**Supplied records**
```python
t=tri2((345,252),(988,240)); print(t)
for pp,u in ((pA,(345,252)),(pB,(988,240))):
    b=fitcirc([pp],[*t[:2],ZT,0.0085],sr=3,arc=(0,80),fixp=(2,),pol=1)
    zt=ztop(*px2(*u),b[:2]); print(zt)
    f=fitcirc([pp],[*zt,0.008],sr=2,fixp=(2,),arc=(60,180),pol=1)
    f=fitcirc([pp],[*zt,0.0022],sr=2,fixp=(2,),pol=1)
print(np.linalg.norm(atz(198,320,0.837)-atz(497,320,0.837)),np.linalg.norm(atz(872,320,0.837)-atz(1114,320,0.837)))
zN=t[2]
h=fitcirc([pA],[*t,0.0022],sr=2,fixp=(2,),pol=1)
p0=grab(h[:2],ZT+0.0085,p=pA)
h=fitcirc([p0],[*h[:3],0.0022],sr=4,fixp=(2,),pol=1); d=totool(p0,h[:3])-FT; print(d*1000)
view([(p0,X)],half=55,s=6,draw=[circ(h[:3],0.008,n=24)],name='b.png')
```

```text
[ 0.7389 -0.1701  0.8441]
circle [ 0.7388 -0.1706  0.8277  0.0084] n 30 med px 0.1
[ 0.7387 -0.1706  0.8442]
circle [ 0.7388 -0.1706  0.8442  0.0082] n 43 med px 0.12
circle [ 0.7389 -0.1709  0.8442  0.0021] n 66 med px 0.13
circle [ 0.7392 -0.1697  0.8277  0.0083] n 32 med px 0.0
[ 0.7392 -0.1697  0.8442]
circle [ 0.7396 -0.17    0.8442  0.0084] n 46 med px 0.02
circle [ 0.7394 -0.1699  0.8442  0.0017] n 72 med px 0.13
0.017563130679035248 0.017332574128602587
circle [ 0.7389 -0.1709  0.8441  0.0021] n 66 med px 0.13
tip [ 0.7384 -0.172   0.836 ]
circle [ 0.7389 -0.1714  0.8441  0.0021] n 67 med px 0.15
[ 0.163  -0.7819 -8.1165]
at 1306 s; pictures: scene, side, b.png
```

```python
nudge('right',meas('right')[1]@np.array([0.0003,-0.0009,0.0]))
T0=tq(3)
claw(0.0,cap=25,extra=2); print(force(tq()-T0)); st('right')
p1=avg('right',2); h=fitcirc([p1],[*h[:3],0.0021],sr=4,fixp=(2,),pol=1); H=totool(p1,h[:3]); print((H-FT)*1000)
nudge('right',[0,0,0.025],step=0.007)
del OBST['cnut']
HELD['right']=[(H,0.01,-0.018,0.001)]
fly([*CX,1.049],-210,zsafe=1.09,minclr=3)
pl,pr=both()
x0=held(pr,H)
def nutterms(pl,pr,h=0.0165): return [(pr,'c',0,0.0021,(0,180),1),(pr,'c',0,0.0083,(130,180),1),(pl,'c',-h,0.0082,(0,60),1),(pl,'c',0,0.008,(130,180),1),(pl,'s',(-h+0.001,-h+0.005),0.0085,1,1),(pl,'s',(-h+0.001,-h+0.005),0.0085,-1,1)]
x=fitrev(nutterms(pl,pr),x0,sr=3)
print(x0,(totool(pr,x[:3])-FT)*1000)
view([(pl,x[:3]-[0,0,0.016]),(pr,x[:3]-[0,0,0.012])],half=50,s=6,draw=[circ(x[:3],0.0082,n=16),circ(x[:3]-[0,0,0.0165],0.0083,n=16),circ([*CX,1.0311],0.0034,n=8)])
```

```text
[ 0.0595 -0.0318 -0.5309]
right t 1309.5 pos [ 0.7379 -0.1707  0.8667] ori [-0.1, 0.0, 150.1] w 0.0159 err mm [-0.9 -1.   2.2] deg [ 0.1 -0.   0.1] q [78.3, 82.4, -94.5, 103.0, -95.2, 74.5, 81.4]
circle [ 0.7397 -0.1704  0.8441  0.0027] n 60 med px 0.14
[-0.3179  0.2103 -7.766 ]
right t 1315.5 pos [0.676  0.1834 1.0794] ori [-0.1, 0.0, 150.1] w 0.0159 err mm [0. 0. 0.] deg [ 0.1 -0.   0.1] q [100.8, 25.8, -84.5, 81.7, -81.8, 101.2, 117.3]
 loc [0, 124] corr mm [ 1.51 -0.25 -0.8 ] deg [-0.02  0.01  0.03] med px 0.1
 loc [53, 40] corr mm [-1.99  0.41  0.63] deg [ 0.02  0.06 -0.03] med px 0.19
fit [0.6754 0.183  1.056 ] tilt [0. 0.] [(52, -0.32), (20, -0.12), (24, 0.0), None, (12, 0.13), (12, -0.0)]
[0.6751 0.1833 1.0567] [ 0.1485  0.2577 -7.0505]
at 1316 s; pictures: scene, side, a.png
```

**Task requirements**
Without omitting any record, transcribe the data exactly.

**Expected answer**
```python
t=tri2((345,252),(988,240)); print(t)
for pp,u in ((pA,(345,252)),(pB,(988,240))):
    b=fitcirc([pp],[*t[:2],ZT,0.0085],sr=3,arc=(0,80),fixp=(2,),pol=1)
    zt=ztop(*px2(*u),b[:2]); print(zt)
    f=fitcirc([pp],[*zt,0.008],sr=2,fixp=(2,),arc=(60,180),pol=1)
    f=fitcirc([pp],[*zt,0.0022],sr=2,fixp=(2,),pol=1)
print(np.linalg.norm(atz(198,320,0.837)-atz(497,320,0.837)),np.linalg.norm(atz(872,320,0.837)-atz(1114,320,0.837)))
zN=t[2]
h=fitcirc([pA],[*t,0.0022],sr=2,fixp=(2,),pol=1)
p0=grab(h[:2],ZT+0.0085,p=pA)
h=fitcirc([p0],[*h[:3],0.0022],sr=4,fixp=(2,),pol=1); d=totool(p0,h[:3])-FT; print(d*1000)
view([(p0,X)],half=55,s=6,draw=[circ(h[:3],0.008,n=24)],name='b.png')
```

```text
[ 0.7389 -0.1701  0.8441]
circle [ 0.7388 -0.1706  0.8277  0.0084] n 30 med px 0.1
[ 0.7387 -0.1706  0.8442]
circle [ 0.7388 -0.1706  0.8442  0.0082] n 43 med px 0.12
circle [ 0.7389 -0.1709  0.8442  0.0021] n 66 med px 0.13
circle [ 0.7392 -0.1697  0.8277  0.0083] n 32 med px 0.0
[ 0.7392 -0.1697  0.8442]
circle [ 0.7396 -0.17    0.8442  0.0084] n 46 med px 0.02
circle [ 0.7394 -0.1699  0.8442  0.0017] n 72 med px 0.13
0.017563130679035248 0.017332574128602587
circle [ 0.7389 -0.1709  0.8441  0.0021] n 66 med px 0.13
tip [ 0.7384 -0.172   0.836 ]
circle [ 0.7389 -0.1714  0.8441  0.0021] n 67 med px 0.15
[ 0.163  -0.7819 -8.1165]
at 1306 s; pictures: scene, side, b.png
```

```python
nudge('right',meas('right')[1]@np.array([0.0003,-0.0009,0.0]))
T0=tq(3)
claw(0.0,cap=25,extra=2); print(force(tq()-T0)); st('right')
p1=avg('right',2); h=fitcirc([p1],[*h[:3],0.0021],sr=4,fixp=(2,),pol=1); H=totool(p1,h[:3]); print((H-FT)*1000)
nudge('right',[0,0,0.025],step=0.007)
del OBST['cnut']
HELD['right']=[(H,0.01,-0.018,0.001)]
fly([*CX,1.049],-210,zsafe=1.09,minclr=3)
pl,pr=both()
x0=held(pr,H)
def nutterms(pl,pr,h=0.0165): return [(pr,'c',0,0.0021,(0,180),1),(pr,'c',0,0.0083,(130,180),1),(pl,'c',-h,0.0082,(0,60),1),(pl,'c',0,0.008,(130,180),1),(pl,'s',(-h+0.001,-h+0.005),0.0085,1,1),(pl,'s',(-h+0.001,-h+0.005),0.0085,-1,1)]
x=fitrev(nutterms(pl,pr),x0,sr=3)
print(x0,(totool(pr,x[:3])-FT)*1000)
view([(pl,x[:3]-[0,0,0.016]),(pr,x[:3]-[0,0,0.012])],half=50,s=6,draw=[circ(x[:3],0.0082,n=16),circ(x[:3]-[0,0,0.0165],0.0083,n=16),circ([*CX,1.0311],0.0034,n=8)])
```

```text
[ 0.0595 -0.0318 -0.5309]
right t 1309.5 pos [ 0.7379 -0.1707  0.8667] ori [-0.1, 0.0, 150.1] w 0.0159 err mm [-0.9 -1.   2.2] deg [ 0.1 -0.   0.1] q [78.3, 82.4, -94.5, 103.0, -95.2, 74.5, 81.4]
circle [ 0.7397 -0.1704  0.8441  0.0027] n 60 med px 0.14
[-0.3179  0.2103 -7.766 ]
right t 1315.5 pos [0.676  0.1834 1.0794] ori [-0.1, 0.0, 150.1] w 0.0159 err mm [0. 0. 0.] deg [ 0.1 -0.   0.1] q [100.8, 25.8, -84.5, 81.7, -81.8, 101.2, 117.3]
 loc [0, 124] corr mm [ 1.51 -0.25 -0.8 ] deg [-0.02  0.01  0.03] med px 0.1
 loc [53, 40] corr mm [-1.99  0.41  0.63] deg [ 0.02  0.06 -0.03] med px 0.19
fit [0.6754 0.183  1.056 ] tilt [0. 0.] [(52, -0.32), (20, -0.12), (24, 0.0), None, (12, 0.13), (12, -0.0)]
[0.6751 0.1833 1.0567] [ 0.1485  0.2577 -7.0505]
at 1316 s; pictures: scene, side, a.png
```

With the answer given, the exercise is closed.